Quand, en 2017, Emmanuel Macron déclarait viser 7 % de chômage en 2022, beaucoup ont douté; or nous y sommes. (Mme Sophie Primas ironise.) Et cela, grâce au 1,2 million d'emplois créés sous le précédent quinquennat. C'est précisément ce qu'il faut faire pour arriver au plein emploi. Voilà pourquoi nous poursuivrons les réformes ; et puisque plusieurs d'entre vous y appellent, nous comptons sur votre soutien quand nous présenterons la réforme des retraites, de l'assurance chômage, de l'apprentissage, de la formation professionnelle.

Mme Sophie Primas et M. Roger Karoutchi.  - Cela dépendra de la réforme !

M. Gabriel Attal, ministre délégué.  - L'activité économique et l'emploi sont au coeur de notre stratégie de maîtrise des comptes. Notre prévision de 1,4 % de croissance pour 2023 est aussi celle de la Commission européenne. M. Joly remet en question la prévision de 1,8 % pour 2027, or l'Observatoire français des conjonctures économiques (OFCE), proche de la gauche, a présenté une estimation supérieure, à 1,9 %.

M. Jean-François Husson, rapporteur général.  - La gauche serait-elle la seule à avoir raison ?

M. Gabriel Attal, secrétaire d'État.  - Nous sommes absolument déterminés à tenir nos comptes. Nous allons maîtriser la dépense.

M. Jean-François Husson, rapporteur général.  - Enfin !

M. Gabriel Attal, ministre délégué.  - Certains dénoncent du sang et des larmes, d'autres disent qu'il n'y a rien du tout : j'en déduis que ce que nous prévoyons est équilibré. Je dis au rapporteur général que la dépense publique baissera de 1,3 % en volume en 2023.

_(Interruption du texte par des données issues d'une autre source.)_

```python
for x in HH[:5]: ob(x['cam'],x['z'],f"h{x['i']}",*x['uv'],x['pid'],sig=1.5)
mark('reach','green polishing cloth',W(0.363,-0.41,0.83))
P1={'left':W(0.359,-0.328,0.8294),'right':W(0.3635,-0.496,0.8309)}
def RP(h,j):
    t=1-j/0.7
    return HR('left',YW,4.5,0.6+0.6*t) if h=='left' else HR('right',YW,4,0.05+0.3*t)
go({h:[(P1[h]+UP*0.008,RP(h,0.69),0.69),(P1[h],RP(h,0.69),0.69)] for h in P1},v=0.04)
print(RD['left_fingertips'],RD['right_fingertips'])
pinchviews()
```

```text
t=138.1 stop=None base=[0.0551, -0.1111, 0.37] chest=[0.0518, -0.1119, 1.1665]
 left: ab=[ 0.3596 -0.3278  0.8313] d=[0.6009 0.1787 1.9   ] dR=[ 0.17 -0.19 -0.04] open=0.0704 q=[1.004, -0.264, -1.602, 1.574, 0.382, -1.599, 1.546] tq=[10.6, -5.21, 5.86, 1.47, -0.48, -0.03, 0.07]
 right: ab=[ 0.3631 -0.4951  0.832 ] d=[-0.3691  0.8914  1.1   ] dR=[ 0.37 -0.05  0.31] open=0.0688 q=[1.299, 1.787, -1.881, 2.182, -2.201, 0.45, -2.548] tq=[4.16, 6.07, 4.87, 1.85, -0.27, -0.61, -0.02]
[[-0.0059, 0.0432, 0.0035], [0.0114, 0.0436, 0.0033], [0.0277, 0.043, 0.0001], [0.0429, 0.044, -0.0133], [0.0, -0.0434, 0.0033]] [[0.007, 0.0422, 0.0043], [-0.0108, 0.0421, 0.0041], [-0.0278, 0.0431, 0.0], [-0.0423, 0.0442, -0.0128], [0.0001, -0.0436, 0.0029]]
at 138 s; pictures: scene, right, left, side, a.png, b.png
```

Autre certitude, la maîtrise de la dépense ne se fera pas au rabot. Nous faisons des choix politiques : continuer à investir pour la santé d'abord -  seul secteur à voir ses dépenses augmenter en volume. Le budget de l'hôpital public est passé de 79 à 95 milliards d'euros en cinq ans. Le salaire des enseignants sera aussi augmenté de 10 % : le budget de l'éducation nationale est celui qui progressera le plus en 2023.

M. Jean-François Husson, rapporteur général.  - Cela avait déjà été promis par Édouard Philippe en son temps.

M. Gabriel Attal, secrétaire d'État.  - Nous poursuivrons la loi de programmation militaire, en passant la marche des 3 milliards d'euros l'an prochain.

Certains ont opposé la tenue de nos comptes à la lutte contre le réchauffement climatique (M. Michel Canévet le confirme) -  une députée a dit : « entre les 3 % et les 3 °C, il faut choisir ». C'est le contraire. La dette nous prive de marges de manoeuvre : une charge de la dette de 17 milliards d'euros, c'est deux fois le budget de la justice.

M. Jean-François Husson, rapporteur général.  - Nous vous avions prévenus.

M. Vincent Segouin.  - Merci de le reconnaître !

M. Gabriel Attal, ministre délégué.  - Tenir nos comptes, c'est continuer à pouvoir faire des choix politiques au service des Français. (Applaudissements sur les travées du RDPI ; M. Pierre Louault applaudit également.)

La séance est suspendue quelques instants.